Bayrou brise le tabou algérien
En menaçant de dénoncer l’accord de 1968 qui facilite l’installation des Algériens en France si Alger persistait à ne pas récupérer ses ressortissants sous le coup d’une OQTF, le Premier ministre amorce un tournant dans la politique migratoire française.

« Il est malin », dit de lui un des meilleurs spécialistes de la Vème République qui le connaît bien. François Bayrou a beau montrer l’air foutraque de celui qui égare ses fiches, n’a pas étudié ses dossiers et convoque une conférence de presse sans l’avoir préparée, il sait taper juste. En lançant à l’Algérie un ultimatum pour que le pays accepte d’accueillir les Algériens qui sont en France sous le coup d’une OQTF non exécutée – seulement 20 000 sur 140 000 l’ont été toutes nationalités confondues l’an dernier – il amorce un tournant que jusqu’ici la France avait refusé d’envisager.
Lors d’un diner mardi soir, François Bayrou convainc Emmanuel Macron qu’après l’affaire de Mulhouse, on ne pouvait pas continuer comme cela.
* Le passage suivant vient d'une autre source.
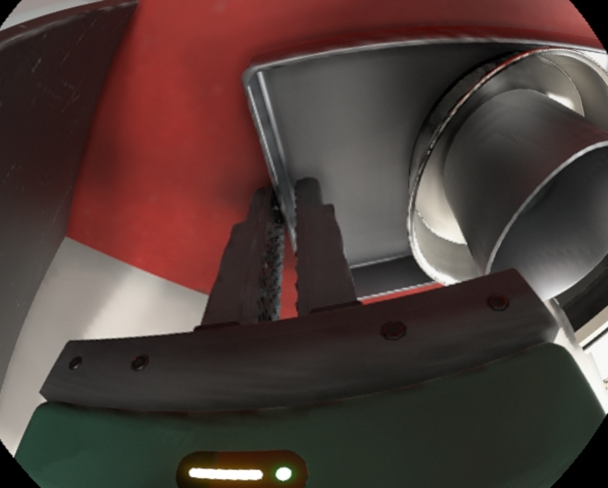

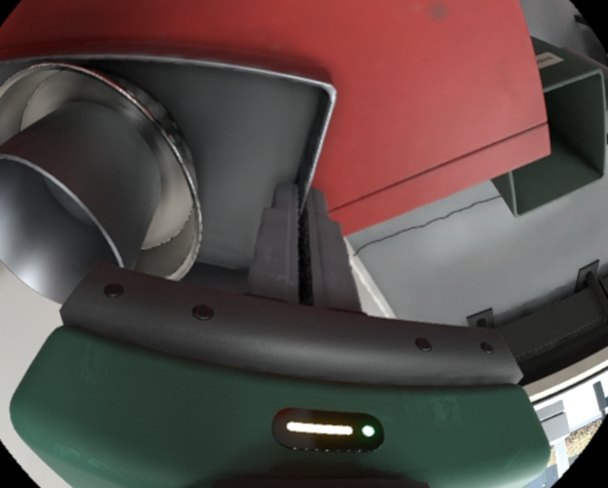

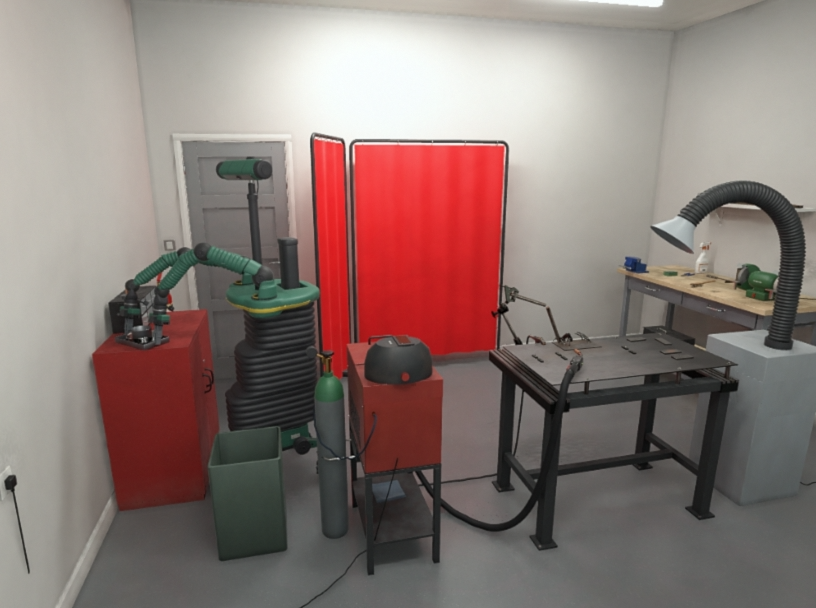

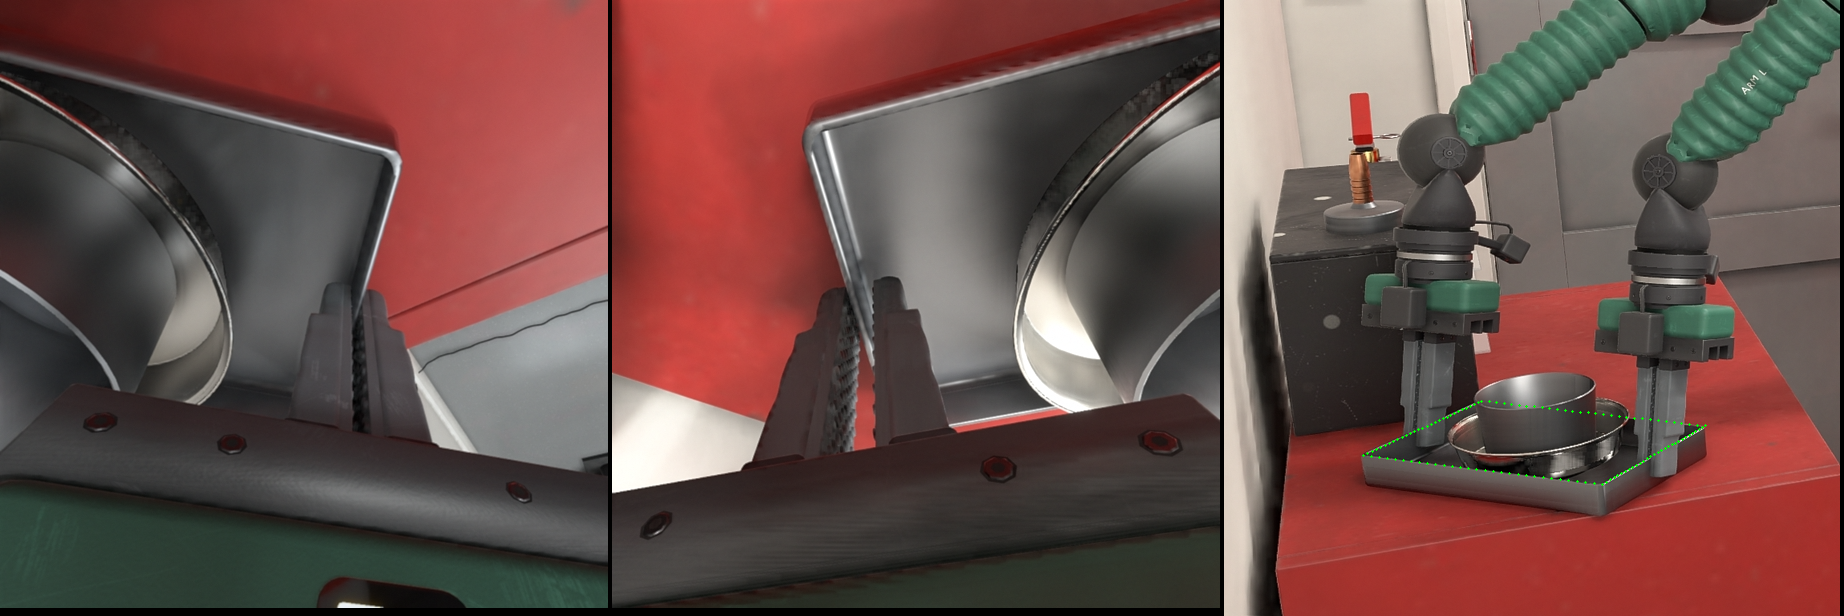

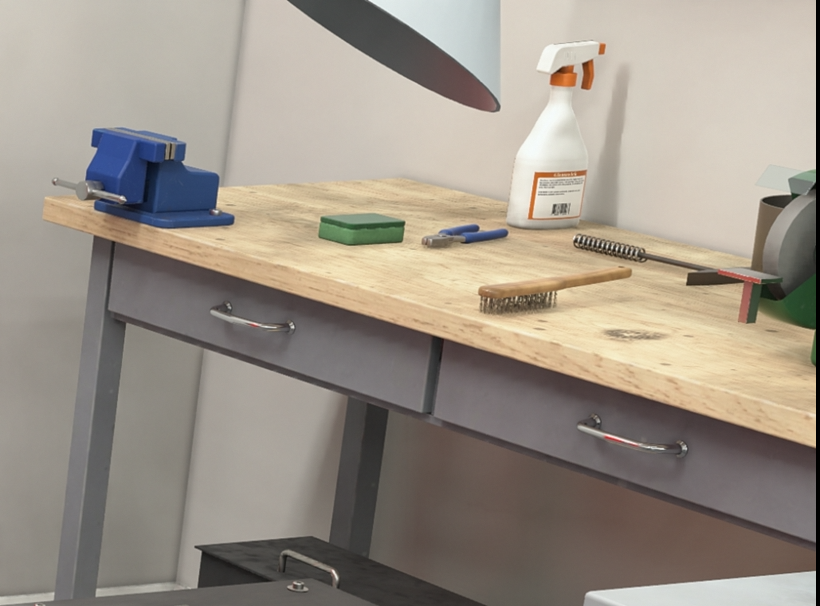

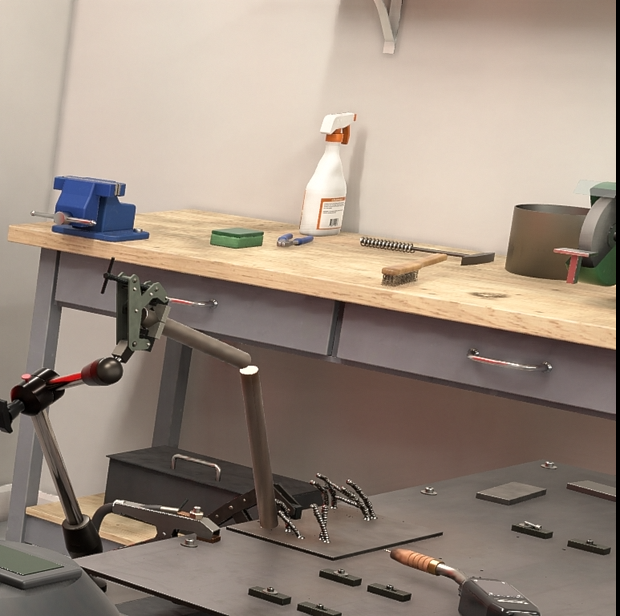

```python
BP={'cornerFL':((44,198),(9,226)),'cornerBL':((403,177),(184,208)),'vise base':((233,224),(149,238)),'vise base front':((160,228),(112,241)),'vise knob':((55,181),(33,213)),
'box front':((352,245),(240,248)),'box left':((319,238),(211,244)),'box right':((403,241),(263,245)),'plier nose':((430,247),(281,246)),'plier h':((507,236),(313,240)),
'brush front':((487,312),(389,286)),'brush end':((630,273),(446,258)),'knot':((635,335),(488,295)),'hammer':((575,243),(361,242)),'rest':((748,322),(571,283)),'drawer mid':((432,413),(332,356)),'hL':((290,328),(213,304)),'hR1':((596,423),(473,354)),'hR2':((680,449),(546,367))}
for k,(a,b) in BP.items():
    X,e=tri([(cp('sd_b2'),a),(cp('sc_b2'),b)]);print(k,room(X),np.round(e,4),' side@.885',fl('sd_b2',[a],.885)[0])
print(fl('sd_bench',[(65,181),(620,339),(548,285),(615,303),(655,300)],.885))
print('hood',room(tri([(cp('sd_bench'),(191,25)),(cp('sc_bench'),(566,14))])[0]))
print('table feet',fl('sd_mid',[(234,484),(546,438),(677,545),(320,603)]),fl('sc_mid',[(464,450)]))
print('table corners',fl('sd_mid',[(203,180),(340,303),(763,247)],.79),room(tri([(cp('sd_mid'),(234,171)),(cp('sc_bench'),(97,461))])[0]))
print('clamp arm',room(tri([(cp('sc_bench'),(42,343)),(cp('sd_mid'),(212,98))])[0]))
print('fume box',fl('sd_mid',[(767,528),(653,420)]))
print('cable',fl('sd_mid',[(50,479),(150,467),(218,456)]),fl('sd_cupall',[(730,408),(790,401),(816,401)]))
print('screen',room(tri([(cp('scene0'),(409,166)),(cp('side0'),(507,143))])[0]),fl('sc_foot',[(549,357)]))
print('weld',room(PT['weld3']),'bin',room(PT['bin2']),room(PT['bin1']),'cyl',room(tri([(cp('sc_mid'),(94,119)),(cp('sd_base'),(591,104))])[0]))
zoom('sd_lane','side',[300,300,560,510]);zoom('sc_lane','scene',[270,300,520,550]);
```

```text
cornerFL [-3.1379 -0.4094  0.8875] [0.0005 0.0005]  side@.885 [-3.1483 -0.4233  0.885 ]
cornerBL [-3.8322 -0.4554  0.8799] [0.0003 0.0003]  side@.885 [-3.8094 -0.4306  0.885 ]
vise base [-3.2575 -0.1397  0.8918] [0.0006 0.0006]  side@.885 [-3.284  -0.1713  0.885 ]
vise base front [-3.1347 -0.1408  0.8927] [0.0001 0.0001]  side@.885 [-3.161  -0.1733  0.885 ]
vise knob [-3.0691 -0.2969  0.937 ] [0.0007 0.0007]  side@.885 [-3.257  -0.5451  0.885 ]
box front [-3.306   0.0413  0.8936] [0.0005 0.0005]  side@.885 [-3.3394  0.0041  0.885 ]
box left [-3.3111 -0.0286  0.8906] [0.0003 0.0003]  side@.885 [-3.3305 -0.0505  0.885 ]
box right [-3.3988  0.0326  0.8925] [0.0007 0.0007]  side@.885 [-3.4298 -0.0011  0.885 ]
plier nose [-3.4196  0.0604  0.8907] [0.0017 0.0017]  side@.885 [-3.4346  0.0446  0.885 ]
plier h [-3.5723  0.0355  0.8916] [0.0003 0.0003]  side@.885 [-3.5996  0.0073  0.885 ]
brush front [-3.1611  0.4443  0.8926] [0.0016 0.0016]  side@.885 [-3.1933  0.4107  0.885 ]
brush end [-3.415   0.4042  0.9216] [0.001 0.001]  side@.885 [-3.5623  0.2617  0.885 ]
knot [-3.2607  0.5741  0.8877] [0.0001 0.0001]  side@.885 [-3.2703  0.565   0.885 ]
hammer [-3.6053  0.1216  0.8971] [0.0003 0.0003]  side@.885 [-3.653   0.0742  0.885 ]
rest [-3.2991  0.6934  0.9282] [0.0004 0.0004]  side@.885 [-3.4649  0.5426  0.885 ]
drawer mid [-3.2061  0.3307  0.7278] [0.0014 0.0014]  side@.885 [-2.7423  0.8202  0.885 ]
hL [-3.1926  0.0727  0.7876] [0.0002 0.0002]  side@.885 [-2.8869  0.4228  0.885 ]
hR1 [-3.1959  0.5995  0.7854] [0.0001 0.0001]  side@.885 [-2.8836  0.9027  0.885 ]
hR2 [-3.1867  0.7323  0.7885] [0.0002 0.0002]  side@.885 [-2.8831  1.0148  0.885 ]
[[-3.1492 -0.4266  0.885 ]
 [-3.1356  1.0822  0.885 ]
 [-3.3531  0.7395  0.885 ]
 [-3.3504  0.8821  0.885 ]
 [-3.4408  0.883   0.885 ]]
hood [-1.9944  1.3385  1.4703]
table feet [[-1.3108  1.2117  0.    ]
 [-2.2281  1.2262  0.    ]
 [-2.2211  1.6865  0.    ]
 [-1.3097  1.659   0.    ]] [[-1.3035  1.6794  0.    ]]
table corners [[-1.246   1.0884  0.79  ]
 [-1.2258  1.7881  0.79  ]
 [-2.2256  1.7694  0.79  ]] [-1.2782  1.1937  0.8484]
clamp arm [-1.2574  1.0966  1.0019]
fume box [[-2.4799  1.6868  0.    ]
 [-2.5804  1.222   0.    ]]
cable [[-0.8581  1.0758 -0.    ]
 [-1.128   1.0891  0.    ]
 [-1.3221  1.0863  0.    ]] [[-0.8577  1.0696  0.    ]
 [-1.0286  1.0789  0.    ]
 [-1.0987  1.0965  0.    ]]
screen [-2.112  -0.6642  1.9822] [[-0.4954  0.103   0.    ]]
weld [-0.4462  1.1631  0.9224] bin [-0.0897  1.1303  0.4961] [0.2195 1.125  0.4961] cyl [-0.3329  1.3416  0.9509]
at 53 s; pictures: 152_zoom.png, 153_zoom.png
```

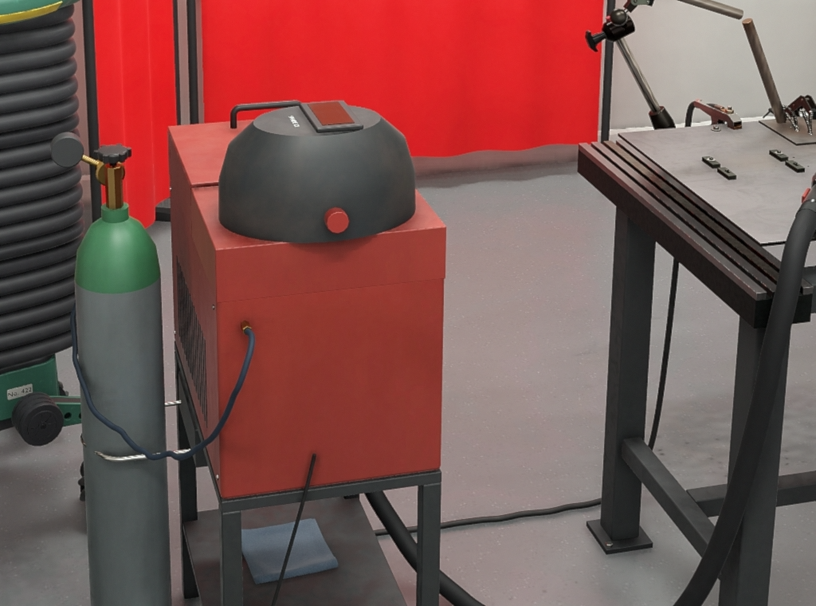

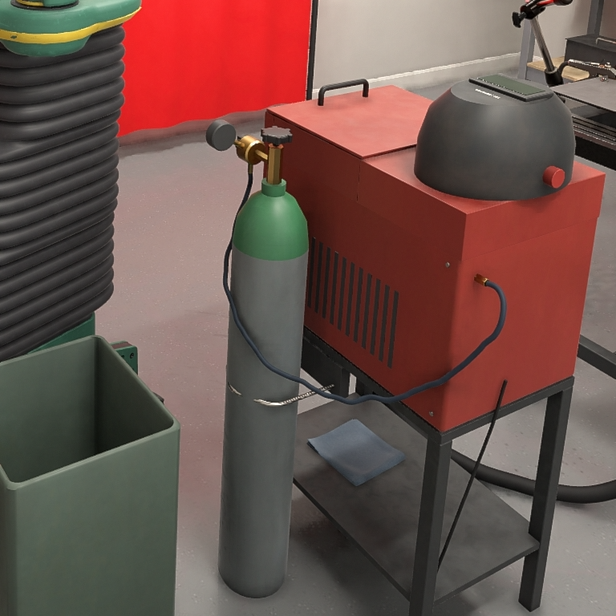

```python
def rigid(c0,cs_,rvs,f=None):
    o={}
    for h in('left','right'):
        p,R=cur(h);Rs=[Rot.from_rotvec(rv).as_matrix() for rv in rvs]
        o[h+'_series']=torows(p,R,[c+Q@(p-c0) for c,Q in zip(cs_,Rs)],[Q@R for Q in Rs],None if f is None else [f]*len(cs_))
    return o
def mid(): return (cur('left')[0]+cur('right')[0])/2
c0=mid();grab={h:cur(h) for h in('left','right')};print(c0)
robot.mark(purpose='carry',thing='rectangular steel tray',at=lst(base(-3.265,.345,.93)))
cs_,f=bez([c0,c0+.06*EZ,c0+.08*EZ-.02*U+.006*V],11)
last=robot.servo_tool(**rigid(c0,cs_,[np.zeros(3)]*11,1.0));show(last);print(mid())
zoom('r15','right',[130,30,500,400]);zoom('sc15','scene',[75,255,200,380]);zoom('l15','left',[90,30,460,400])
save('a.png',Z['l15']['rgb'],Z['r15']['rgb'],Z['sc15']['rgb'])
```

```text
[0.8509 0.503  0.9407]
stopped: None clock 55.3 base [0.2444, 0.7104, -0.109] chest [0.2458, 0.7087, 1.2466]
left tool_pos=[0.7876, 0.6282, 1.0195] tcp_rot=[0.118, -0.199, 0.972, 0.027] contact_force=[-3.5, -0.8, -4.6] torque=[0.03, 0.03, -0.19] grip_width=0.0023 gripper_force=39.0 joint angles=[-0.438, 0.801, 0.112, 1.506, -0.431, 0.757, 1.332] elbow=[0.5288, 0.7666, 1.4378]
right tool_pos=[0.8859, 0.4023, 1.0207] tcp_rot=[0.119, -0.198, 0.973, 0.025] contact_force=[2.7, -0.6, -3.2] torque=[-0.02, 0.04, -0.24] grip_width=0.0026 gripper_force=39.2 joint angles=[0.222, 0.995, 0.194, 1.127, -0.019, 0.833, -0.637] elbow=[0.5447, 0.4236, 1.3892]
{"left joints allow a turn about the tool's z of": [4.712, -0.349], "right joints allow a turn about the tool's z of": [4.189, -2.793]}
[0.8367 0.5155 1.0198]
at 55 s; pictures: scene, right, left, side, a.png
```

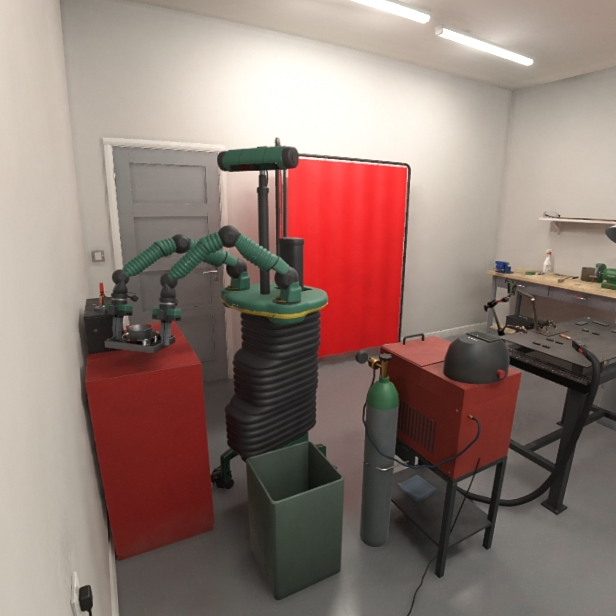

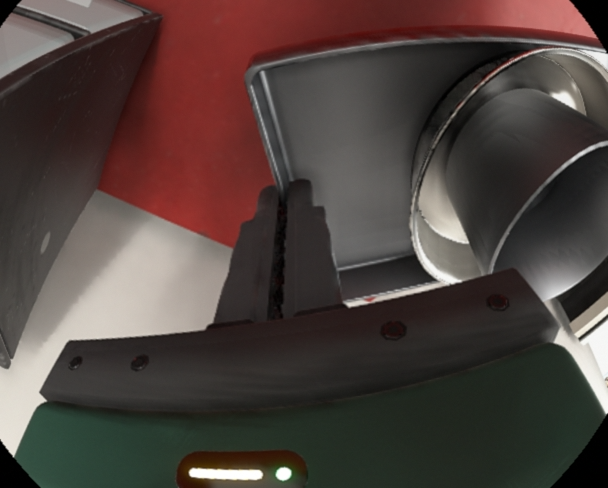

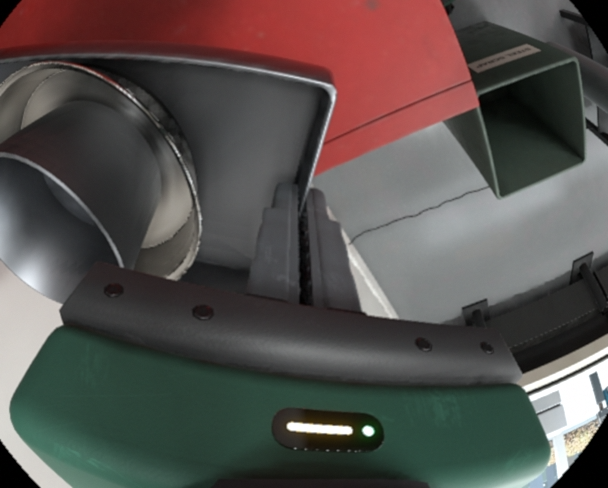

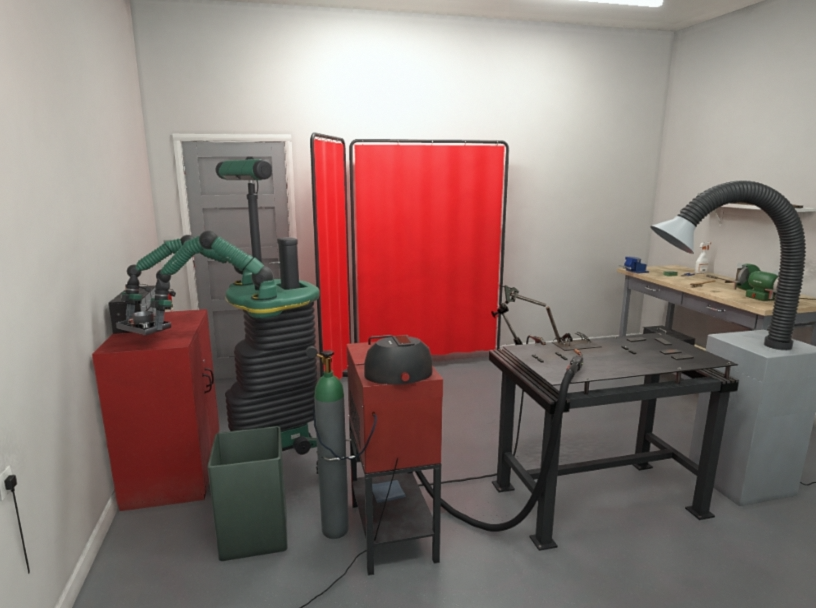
Le coupable algérien était sous le coup d’une OQTF mais il avait été 14 fois refoulé par l’Algérie. « C’est inacceptable » avait lancé Bruno Retailleau dans la journée. Sensible à l’opinion qui le soutient, Bayrou lui emboîte le pas.
Depuis sept ans, soucieux de l’importante population algérienne qui vit en France, Emmanuel Macron avait cherché à réconcilier la France et l’Algérie. Sous la double influence de l’historien Benjamin Stora et de son conseiller Bruno Roger-Petit, il s’était dit « déterminé » à « poursuivre le travail de mémoire, de vérité et de réconciliation » avec l’Algérie sur la colonisation française. Las ! Les dissensions sur le Sahara occidental, où la France soutient le Maroc ; la radicalité du président Tebboune qui ne cesse de rappeler le passé colonial d’une France qui « croyait pouvoir étouffer la révolution du peuple par le fer et le feu » ; l’arrestation puis le maintien en prison de l’écrivain Boualem Sansal ; la dénonciation du prix Goncourt par l’Algérie ont achevé de convaincre les autorités françaises que la stratégie de la conciliation ne menait à rien.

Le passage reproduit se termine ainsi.